I had just taken a seat at the conference table when the service chiefs began streaming into the room, including Joint Chiefs chairman General David Jones and Harold Brown, the Secretary of Defense.

With everyone seated, Secretary Brown spoke first. “What do we know? What kind of intel do we have?”

The answer was, very little. But CIA was working the problem. The U.S. had three CIA agents stationed inside the American embassy in Tehran. But since all three were now hostages, very little intel was coming out of Iran. We did not know, for example, that the students who seized the embassy originally meant to stage only a three-day sit-in. Nor did we know one of the students may have been Mahmoud Ahmadinejad, who in 2005 would be elected president of Iran. But some embassy officials, off-site at the time of the takeover, spoke with embassy employees by phone before they were overrun and communications cut off. From that, we did know of the violence against the Americans.

Brown then asked who, exactly, the hostage takers were and what it was they wanted.

“Iranian students of some kind, sir,” an intel officer said. “Loyal to Khomeini. Their demands are unclear at this point.”

Brown scowled, unsatisfied with the vague answer.

“Has the Iranian government made any public statements?” Chairman Jones said.

“Nothing of substance,” the same intel officer answered.

Then Jones asked the money question: “What do we have in terms of capabilities?”

“We’ve put Delta in isolation at the Farm and they’re starting to do the tactical planning,” a Special Ops colonel said. “We’re looking at going in on Air Force helos. Spec Ops has CH-53s, so we’re looking at those and Army Chinooks to see if they can play a role.”

These planning considerations were aimed at two problems that, on a difficulty scale of one to ten, made this mission a fifty.
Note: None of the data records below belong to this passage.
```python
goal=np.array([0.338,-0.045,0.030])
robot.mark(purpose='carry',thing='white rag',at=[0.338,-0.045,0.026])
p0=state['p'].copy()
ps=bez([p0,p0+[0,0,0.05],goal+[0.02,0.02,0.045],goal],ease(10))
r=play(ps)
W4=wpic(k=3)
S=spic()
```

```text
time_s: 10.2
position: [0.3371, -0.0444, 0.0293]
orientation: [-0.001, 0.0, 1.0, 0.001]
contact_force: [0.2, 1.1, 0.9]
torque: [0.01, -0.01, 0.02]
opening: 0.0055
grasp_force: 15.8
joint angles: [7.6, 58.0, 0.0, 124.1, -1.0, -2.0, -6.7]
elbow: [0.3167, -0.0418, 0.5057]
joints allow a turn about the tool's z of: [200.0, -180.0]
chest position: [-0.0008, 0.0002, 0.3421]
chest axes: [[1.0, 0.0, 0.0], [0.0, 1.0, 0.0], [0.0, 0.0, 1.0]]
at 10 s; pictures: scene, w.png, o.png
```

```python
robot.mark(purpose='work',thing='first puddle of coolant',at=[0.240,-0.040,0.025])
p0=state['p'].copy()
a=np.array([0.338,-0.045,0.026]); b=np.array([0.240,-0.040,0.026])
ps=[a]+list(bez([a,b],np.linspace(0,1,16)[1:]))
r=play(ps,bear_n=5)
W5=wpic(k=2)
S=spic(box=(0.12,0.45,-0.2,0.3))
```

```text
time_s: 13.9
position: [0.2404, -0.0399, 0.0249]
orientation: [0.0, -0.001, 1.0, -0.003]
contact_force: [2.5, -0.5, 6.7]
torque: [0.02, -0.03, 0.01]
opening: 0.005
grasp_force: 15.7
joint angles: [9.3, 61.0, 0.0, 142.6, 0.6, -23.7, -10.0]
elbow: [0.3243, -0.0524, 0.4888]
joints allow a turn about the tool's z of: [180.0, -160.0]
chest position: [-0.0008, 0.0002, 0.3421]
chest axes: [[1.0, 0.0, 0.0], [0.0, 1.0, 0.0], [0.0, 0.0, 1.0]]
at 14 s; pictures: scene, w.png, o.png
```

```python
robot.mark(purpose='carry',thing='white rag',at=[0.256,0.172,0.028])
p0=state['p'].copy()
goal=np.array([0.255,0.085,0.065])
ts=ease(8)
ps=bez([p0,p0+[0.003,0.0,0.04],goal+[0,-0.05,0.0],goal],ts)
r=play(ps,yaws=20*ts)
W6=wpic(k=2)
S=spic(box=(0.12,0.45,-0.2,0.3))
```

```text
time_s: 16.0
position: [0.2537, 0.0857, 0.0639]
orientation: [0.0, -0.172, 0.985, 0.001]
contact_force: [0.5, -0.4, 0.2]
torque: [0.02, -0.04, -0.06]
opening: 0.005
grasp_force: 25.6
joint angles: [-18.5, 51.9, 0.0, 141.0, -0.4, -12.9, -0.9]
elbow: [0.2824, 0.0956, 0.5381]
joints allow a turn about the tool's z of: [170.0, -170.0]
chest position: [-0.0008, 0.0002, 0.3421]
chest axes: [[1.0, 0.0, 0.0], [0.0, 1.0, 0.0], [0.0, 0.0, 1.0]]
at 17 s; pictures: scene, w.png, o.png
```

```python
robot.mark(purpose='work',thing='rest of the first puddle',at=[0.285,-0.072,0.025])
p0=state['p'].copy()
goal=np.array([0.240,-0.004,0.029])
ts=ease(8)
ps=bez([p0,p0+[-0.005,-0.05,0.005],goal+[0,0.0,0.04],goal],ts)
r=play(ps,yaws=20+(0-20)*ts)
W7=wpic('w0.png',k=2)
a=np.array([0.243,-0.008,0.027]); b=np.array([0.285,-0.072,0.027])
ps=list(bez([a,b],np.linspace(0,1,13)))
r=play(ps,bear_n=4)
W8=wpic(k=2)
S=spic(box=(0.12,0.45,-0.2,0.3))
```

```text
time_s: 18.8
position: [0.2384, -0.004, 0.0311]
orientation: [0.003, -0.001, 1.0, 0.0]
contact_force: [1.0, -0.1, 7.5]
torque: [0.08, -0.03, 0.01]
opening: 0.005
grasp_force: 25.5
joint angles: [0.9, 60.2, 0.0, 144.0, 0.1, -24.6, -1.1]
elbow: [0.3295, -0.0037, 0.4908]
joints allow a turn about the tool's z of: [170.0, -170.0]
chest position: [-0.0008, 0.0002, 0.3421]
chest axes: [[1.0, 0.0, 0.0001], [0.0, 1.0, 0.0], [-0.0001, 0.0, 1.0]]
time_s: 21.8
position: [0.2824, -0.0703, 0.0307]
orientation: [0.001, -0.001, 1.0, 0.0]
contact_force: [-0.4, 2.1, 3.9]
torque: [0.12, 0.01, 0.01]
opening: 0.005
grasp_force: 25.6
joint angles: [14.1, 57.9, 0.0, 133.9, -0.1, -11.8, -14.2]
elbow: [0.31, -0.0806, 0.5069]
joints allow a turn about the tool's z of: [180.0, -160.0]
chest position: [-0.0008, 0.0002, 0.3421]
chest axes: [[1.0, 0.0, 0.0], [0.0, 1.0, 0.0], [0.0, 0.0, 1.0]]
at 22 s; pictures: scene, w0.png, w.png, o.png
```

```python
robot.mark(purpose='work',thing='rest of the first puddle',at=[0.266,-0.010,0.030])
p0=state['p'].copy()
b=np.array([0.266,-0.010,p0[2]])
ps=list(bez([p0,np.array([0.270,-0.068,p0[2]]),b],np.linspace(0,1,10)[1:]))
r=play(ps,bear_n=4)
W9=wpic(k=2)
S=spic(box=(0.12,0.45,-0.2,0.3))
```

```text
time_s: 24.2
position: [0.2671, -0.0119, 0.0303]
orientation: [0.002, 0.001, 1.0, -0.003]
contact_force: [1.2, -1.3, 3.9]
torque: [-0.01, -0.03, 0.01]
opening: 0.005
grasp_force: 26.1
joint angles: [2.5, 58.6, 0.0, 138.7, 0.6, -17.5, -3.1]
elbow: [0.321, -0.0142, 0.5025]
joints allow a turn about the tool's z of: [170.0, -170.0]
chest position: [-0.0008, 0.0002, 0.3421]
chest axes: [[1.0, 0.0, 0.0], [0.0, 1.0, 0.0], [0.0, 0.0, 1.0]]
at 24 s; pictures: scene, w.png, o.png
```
First, this was not like the hostage scenarios that played out in Entebbe or Mogadishu, with not only a friendly host city, but also a handy beach perfect for a coastal insertion. Tehran was tucked away in the dry heart of Iran. A thousand miles of desert waste separated the city from the nearest coastline, which lay south. To the north was central Asia, the gateway to the Soviet Union. Afghanistan and Pakistan formed Iran’s eastern border, and to the west sat Turkey and Iraq. The Soviets weren’t going to help, of course, except maybe to cheer for Iran. And while America had friends in Iraq, involving other Islamic governments was, from a security standpoint, out of the question. The only regional allies willing to support us were Egypt and Oman.

This dovetailed with the second problem: Delta trained for operations in permissive environments with the support of local government, military, and police. Now, suddenly, we found our first mission was not only in a
non
permissive environment with no support, but also the local government was going to be the enemy. Not only that, but the embassy itself was buried in a city of five million people who hated America. We would face either informants or outright armed resistance at every corner.